5 Blessed are the meek,

for they will inherit the earth.

6 Blessed are those who hunger and thirst for righteousness,

for they will be filled.

7 Blessed are the merciful,

for they will be shown mercy.

8 Blessed are the pure in heart,

for they will see God.

9 Blessed are the peacemakers,

for they will be called children of God.

10 Blessed are those who are persecuted because of righteousness,

for theirs is the kingdom of heaven.

11 "Blessed are you when people insult you, persecute you and falsely say all kinds of evil against you because of me. 12 Rejoice and be glad, because great is your reward in heaven, for in the same way they persecuted the prophets who were before you.

Now did any of the blessings in those verses talk about material wealth and prosperity? Well, you might point to the meek inheriting the earth, but I would argue that this isn't referring to the present physical earth. The earth this verse is talking about is the new earth to come after history comes to a close and the Lord judges the earth.

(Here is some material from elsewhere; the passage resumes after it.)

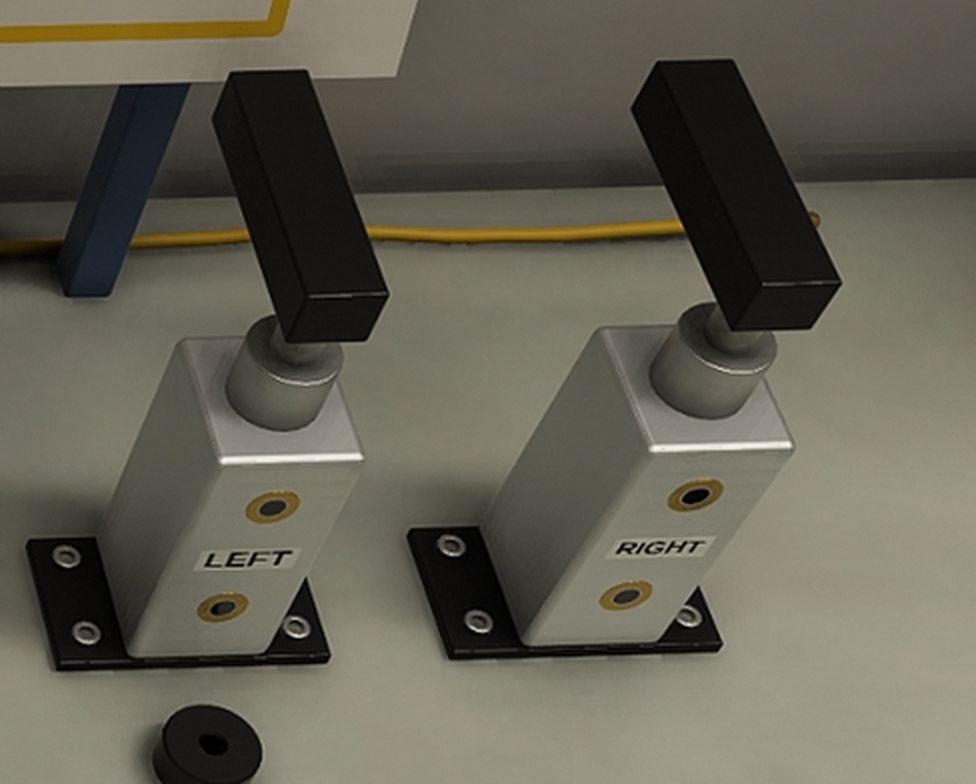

For Christians our blessing aren't primarily physical. In fact, as we have seen in the beatitudes, by following Christ we may very well suffer persecution and physical suffering on this earth. But our blessings are the love of God, the mercy of God, having a relationship with God and being promised a place in heaven.

The question is, are you in the position to receive God's blessing? It may be that you know that you don't have a personal relationship with God. You can come to Him today. The Bible says to become a child of God we have to do two things. John 1:12 says: "Yet to all who received Him, to those who believed in His name, He gave the right to become children of God." First we have to believe in Jesus Christ. We have to believe that He is all that He claimed for Himself, that He is the Son of God, that He died for our sins, and that He rose from the dead. But there is a second thing we have to do. We have to receive Jesus Christ as our Saviour. Not only to we have to believe certain facts, we have to come to a personal relationship with a person, with God, Himself. We do that by repenting, by confessing our disobedience and selfishness to God and turning from our old life. Instead we have to decide to live for Jesus Christ and His purposes, instead of for our own interests. Jesus Christ must become the master, the ruler of our lives. You can do that this morning.

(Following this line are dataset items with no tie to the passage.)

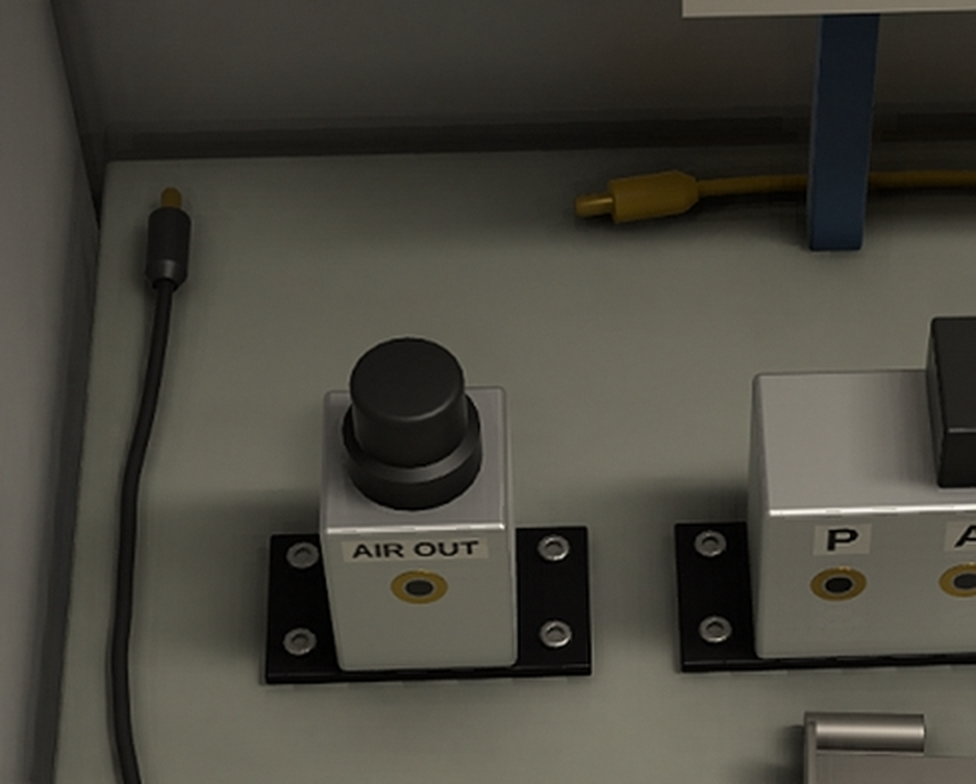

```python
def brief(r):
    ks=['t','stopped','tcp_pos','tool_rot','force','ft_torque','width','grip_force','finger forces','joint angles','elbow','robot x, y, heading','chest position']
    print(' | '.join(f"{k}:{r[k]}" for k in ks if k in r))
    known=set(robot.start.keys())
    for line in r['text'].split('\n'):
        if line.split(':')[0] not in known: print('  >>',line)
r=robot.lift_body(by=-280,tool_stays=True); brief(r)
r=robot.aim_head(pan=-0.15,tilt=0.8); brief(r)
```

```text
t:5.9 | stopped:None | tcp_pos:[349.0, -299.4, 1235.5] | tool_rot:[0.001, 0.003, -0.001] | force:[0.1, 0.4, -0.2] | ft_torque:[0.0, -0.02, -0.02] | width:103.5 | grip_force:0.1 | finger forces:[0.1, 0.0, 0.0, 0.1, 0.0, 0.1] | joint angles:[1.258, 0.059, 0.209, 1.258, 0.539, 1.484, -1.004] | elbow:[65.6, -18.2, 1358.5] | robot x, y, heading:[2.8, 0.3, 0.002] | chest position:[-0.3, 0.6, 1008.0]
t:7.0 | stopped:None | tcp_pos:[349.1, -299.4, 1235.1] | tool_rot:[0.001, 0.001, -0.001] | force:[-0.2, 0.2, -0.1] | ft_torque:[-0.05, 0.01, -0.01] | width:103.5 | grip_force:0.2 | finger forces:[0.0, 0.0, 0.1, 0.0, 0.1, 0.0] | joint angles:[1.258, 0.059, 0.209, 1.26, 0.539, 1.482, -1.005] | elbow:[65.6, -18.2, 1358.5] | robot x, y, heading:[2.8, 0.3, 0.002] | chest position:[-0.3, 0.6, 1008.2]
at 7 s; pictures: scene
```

But it may be that you already have a relationship with God. You may be a Christian here this morning and yet you aren't experiencing God's blessing in your life. You don't have the comfort of His love, the assurance of His forgiveness, the vibrancy of His presence, and the leading of the Spirit in your lives. It may that you're living in conscious disobedience to the will of God. Or it may be that you are trying to earn God's approval by doing good deeds. Whatever your situation, the solution is the same. We have to run to Jesus and throw ourselves on His mercy. We have to repent and give ourselves to Him. I'm going to give you an opportunity to do that this morning. Let's pray.